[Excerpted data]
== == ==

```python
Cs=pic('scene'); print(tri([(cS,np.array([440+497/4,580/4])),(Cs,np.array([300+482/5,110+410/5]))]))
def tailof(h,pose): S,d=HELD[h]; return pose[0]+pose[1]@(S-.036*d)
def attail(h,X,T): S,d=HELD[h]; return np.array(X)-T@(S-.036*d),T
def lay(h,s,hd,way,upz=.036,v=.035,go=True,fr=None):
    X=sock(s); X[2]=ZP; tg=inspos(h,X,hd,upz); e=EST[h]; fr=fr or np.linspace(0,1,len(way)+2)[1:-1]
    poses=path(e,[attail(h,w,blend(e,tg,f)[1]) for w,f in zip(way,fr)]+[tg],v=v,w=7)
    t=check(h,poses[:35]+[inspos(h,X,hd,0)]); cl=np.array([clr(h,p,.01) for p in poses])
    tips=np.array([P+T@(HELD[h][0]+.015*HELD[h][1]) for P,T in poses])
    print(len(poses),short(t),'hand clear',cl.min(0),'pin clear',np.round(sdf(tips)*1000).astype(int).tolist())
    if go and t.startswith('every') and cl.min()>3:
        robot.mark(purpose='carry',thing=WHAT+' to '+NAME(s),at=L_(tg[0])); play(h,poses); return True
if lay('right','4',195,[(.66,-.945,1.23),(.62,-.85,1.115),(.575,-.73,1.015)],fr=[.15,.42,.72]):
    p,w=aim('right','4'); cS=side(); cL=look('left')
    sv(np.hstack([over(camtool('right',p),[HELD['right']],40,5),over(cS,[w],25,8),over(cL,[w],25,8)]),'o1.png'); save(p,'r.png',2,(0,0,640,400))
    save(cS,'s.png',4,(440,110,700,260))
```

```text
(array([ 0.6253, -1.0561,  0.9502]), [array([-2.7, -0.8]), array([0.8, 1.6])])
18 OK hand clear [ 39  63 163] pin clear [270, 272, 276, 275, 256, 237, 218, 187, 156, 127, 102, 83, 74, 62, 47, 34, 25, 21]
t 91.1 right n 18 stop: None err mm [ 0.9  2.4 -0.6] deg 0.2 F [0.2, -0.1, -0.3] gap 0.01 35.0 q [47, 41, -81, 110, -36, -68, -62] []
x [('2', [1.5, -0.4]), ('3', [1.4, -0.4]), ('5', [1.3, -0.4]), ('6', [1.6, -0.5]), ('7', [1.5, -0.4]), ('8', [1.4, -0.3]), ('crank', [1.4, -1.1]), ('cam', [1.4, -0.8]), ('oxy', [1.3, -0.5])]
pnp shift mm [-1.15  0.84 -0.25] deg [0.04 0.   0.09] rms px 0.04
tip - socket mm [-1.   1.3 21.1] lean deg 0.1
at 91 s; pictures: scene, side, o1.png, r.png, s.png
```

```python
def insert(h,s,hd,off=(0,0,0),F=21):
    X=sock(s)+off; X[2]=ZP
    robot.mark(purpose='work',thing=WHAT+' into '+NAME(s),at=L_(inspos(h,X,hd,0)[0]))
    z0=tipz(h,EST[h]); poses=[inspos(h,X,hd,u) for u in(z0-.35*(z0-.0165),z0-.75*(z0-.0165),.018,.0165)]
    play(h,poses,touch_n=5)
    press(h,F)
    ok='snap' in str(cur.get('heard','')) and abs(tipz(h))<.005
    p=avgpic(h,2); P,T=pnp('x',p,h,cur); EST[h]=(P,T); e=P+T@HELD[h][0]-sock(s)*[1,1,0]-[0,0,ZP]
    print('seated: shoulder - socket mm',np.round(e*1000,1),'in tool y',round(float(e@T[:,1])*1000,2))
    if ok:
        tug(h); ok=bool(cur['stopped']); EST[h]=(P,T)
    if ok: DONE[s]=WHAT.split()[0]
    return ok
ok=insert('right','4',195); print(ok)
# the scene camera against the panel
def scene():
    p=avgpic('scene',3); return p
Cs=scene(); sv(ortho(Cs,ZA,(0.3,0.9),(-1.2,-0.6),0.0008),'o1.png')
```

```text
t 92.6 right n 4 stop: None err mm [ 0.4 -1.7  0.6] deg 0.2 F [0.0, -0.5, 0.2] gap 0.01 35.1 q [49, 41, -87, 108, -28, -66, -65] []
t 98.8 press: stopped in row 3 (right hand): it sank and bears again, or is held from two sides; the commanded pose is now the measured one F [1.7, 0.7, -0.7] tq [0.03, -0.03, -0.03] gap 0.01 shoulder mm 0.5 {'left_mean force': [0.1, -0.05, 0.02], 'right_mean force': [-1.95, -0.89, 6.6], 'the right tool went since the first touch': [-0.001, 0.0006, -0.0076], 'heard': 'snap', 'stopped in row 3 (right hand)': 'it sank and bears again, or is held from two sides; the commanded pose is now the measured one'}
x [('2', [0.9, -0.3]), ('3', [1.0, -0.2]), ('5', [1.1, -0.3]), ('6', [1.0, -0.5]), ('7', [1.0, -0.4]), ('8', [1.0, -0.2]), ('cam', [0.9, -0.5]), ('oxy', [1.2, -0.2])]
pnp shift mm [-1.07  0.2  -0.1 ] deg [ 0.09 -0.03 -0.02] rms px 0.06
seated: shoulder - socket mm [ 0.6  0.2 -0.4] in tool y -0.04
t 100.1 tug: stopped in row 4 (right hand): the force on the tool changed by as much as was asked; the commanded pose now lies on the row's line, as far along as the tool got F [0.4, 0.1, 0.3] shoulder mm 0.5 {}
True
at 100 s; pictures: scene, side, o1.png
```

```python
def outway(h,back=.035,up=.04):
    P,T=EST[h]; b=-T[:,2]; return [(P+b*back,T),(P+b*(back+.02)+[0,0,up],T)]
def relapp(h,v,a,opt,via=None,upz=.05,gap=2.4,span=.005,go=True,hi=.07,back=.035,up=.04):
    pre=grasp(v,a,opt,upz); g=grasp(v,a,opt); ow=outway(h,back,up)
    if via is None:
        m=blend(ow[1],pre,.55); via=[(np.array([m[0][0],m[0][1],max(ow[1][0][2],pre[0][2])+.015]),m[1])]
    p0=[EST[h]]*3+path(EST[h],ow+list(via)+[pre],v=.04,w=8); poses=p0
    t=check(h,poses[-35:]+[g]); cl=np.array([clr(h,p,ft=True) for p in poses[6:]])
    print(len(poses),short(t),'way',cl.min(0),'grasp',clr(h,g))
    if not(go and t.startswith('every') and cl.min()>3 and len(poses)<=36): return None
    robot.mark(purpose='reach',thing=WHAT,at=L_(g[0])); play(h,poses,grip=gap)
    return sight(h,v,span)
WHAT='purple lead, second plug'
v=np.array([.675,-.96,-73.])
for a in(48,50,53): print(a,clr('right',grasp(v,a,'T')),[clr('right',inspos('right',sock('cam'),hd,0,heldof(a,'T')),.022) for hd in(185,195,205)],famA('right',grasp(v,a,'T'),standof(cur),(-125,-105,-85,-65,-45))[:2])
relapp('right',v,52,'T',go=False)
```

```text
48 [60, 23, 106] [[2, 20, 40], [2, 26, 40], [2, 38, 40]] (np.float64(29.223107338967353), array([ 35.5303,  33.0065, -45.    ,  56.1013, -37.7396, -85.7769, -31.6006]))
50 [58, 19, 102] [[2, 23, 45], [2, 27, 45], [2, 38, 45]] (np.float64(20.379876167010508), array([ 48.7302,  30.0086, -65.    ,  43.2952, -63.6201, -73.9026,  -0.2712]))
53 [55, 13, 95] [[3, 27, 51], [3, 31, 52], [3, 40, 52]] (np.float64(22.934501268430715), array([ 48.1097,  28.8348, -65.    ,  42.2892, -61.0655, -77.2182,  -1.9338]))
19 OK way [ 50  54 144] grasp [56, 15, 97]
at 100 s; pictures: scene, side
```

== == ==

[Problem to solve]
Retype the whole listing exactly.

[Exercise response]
```python
Cs=pic('scene'); print(tri([(cS,np.array([440+497/4,580/4])),(Cs,np.array([300+482/5,110+410/5]))]))
def tailof(h,pose): S,d=HELD[h]; return pose[0]+pose[1]@(S-.036*d)
def attail(h,X,T): S,d=HELD[h]; return np.array(X)-T@(S-.036*d),T
def lay(h,s,hd,way,upz=.036,v=.035,go=True,fr=None):
    X=sock(s); X[2]=ZP; tg=inspos(h,X,hd,upz); e=EST[h]; fr=fr or np.linspace(0,1,len(way)+2)[1:-1]
    poses=path(e,[attail(h,w,blend(e,tg,f)[1]) for w,f in zip(way,fr)]+[tg],v=v,w=7)
    t=check(h,poses[:35]+[inspos(h,X,hd,0)]); cl=np.array([clr(h,p,.01) for p in poses])
    tips=np.array([P+T@(HELD[h][0]+.015*HELD[h][1]) for P,T in poses])
    print(len(poses),short(t),'hand clear',cl.min(0),'pin clear',np.round(sdf(tips)*1000).astype(int).tolist())
    if go and t.startswith('every') and cl.min()>3:
        robot.mark(purpose='carry',thing=WHAT+' to '+NAME(s),at=L_(tg[0])); play(h,poses); return True
if lay('right','4',195,[(.66,-.945,1.23),(.62,-.85,1.115),(.575,-.73,1.015)],fr=[.15,.42,.72]):
    p,w=aim('right','4'); cS=side(); cL=look('left')
    sv(np.hstack([over(camtool('right',p),[HELD['right']],40,5),over(cS,[w],25,8),over(cL,[w],25,8)]),'o1.png'); save(p,'r.png',2,(0,0,640,400))
    save(cS,'s.png',4,(440,110,700,260))
```

```text
(array([ 0.6253, -1.0561,  0.9502]), [array([-2.7, -0.8]), array([0.8, 1.6])])
18 OK hand clear [ 39  63 163] pin clear [270, 272, 276, 275, 256, 237, 218, 187, 156, 127, 102, 83, 74, 62, 47, 34, 25, 21]
t 91.1 right n 18 stop: None err mm [ 0.9  2.4 -0.6] deg 0.2 F [0.2, -0.1, -0.3] gap 0.01 35.0 q [47, 41, -81, 110, -36, -68, -62] []
x [('2', [1.5, -0.4]), ('3', [1.4, -0.4]), ('5', [1.3, -0.4]), ('6', [1.6, -0.5]), ('7', [1.5, -0.4]), ('8', [1.4, -0.3]), ('crank', [1.4, -1.1]), ('cam', [1.4, -0.8]), ('oxy', [1.3, -0.5])]
pnp shift mm [-1.15  0.84 -0.25] deg [0.04 0.   0.09] rms px 0.04
tip - socket mm [-1.   1.3 21.1] lean deg 0.1
at 91 s; pictures: scene, side, o1.png, r.png, s.png
```

```python
def insert(h,s,hd,off=(0,0,0),F=21):
    X=sock(s)+off; X[2]=ZP
    robot.mark(purpose='work',thing=WHAT+' into '+NAME(s),at=L_(inspos(h,X,hd,0)[0]))
    z0=tipz(h,EST[h]); poses=[inspos(h,X,hd,u) for u in(z0-.35*(z0-.0165),z0-.75*(z0-.0165),.018,.0165)]
    play(h,poses,touch_n=5)
    press(h,F)
    ok='snap' in str(cur.get('heard','')) and abs(tipz(h))<.005
    p=avgpic(h,2); P,T=pnp('x',p,h,cur); EST[h]=(P,T); e=P+T@HELD[h][0]-sock(s)*[1,1,0]-[0,0,ZP]
    print('seated: shoulder - socket mm',np.round(e*1000,1),'in tool y',round(float(e@T[:,1])*1000,2))
    if ok:
        tug(h); ok=bool(cur['stopped']); EST[h]=(P,T)
    if ok: DONE[s]=WHAT.split()[0]
    return ok
ok=insert('right','4',195); print(ok)
# the scene camera against the panel
def scene():
    p=avgpic('scene',3); return p
Cs=scene(); sv(ortho(Cs,ZA,(0.3,0.9),(-1.2,-0.6),0.0008),'o1.png')
```

```text
t 92.6 right n 4 stop: None err mm [ 0.4 -1.7  0.6] deg 0.2 F [0.0, -0.5, 0.2] gap 0.01 35.1 q [49, 41, -87, 108, -28, -66, -65] []
t 98.8 press: stopped in row 3 (right hand): it sank and bears again, or is held from two sides; the commanded pose is now the measured one F [1.7, 0.7, -0.7] tq [0.03, -0.03, -0.03] gap 0.01 shoulder mm 0.5 {'left_mean force': [0.1, -0.05, 0.02], 'right_mean force': [-1.95, -0.89, 6.6], 'the right tool went since the first touch': [-0.001, 0.0006, -0.0076], 'heard': 'snap', 'stopped in row 3 (right hand)': 'it sank and bears again, or is held from two sides; the commanded pose is now the measured one'}
x [('2', [0.9, -0.3]), ('3', [1.0, -0.2]), ('5', [1.1, -0.3]), ('6', [1.0, -0.5]), ('7', [1.0, -0.4]), ('8', [1.0, -0.2]), ('cam', [0.9, -0.5]), ('oxy', [1.2, -0.2])]
pnp shift mm [-1.07  0.2  -0.1 ] deg [ 0.09 -0.03 -0.02] rms px 0.06
seated: shoulder - socket mm [ 0.6  0.2 -0.4] in tool y -0.04
t 100.1 tug: stopped in row 4 (right hand): the force on the tool changed by as much as was asked; the commanded pose now lies on the row's line, as far along as the tool got F [0.4, 0.1, 0.3] shoulder mm 0.5 {}
True
at 100 s; pictures: scene, side, o1.png
```

```python
def outway(h,back=.035,up=.04):
    P,T=EST[h]; b=-T[:,2]; return [(P+b*back,T),(P+b*(back+.02)+[0,0,up],T)]
def relapp(h,v,a,opt,via=None,upz=.05,gap=2.4,span=.005,go=True,hi=.07,back=.035,up=.04):
    pre=grasp(v,a,opt,upz); g=grasp(v,a,opt); ow=outway(h,back,up)
    if via is None:
        m=blend(ow[1],pre,.55); via=[(np.array([m[0][0],m[0][1],max(ow[1][0][2],pre[0][2])+.015]),m[1])]
    p0=[EST[h]]*3+path(EST[h],ow+list(via)+[pre],v=.04,w=8); poses=p0
    t=check(h,poses[-35:]+[g]); cl=np.array([clr(h,p,ft=True) for p in poses[6:]])
    print(len(poses),short(t),'way',cl.min(0),'grasp',clr(h,g))
    if not(go and t.startswith('every') and cl.min()>3 and len(poses)<=36): return None
    robot.mark(purpose='reach',thing=WHAT,at=L_(g[0])); play(h,poses,grip=gap)
    return sight(h,v,span)
WHAT='purple lead, second plug'
v=np.array([.675,-.96,-73.])
for a in(48,50,53): print(a,clr('right',grasp(v,a,'T')),[clr('right',inspos('right',sock('cam'),hd,0,heldof(a,'T')),.022) for hd in(185,195,205)],famA('right',grasp(v,a,'T'),standof(cur),(-125,-105,-85,-65,-45))[:2])
relapp('right',v,52,'T',go=False)
```

```text
48 [60, 23, 106] [[2, 20, 40], [2, 26, 40], [2, 38, 40]] (np.float64(29.223107338967353), array([ 35.5303,  33.0065, -45.    ,  56.1013, -37.7396, -85.7769, -31.6006]))
50 [58, 19, 102] [[2, 23, 45], [2, 27, 45], [2, 38, 45]] (np.float64(20.379876167010508), array([ 48.7302,  30.0086, -65.    ,  43.2952, -63.6201, -73.9026,  -0.2712]))
53 [55, 13, 95] [[3, 27, 51], [3, 31, 52], [3, 40, 52]] (np.float64(22.934501268430715), array([ 48.1097,  28.8348, -65.    ,  42.2892, -61.0655, -77.2182,  -1.9338]))
19 OK way [ 50  54 144] grasp [56, 15, 97]
at 100 s; pictures: scene, side
```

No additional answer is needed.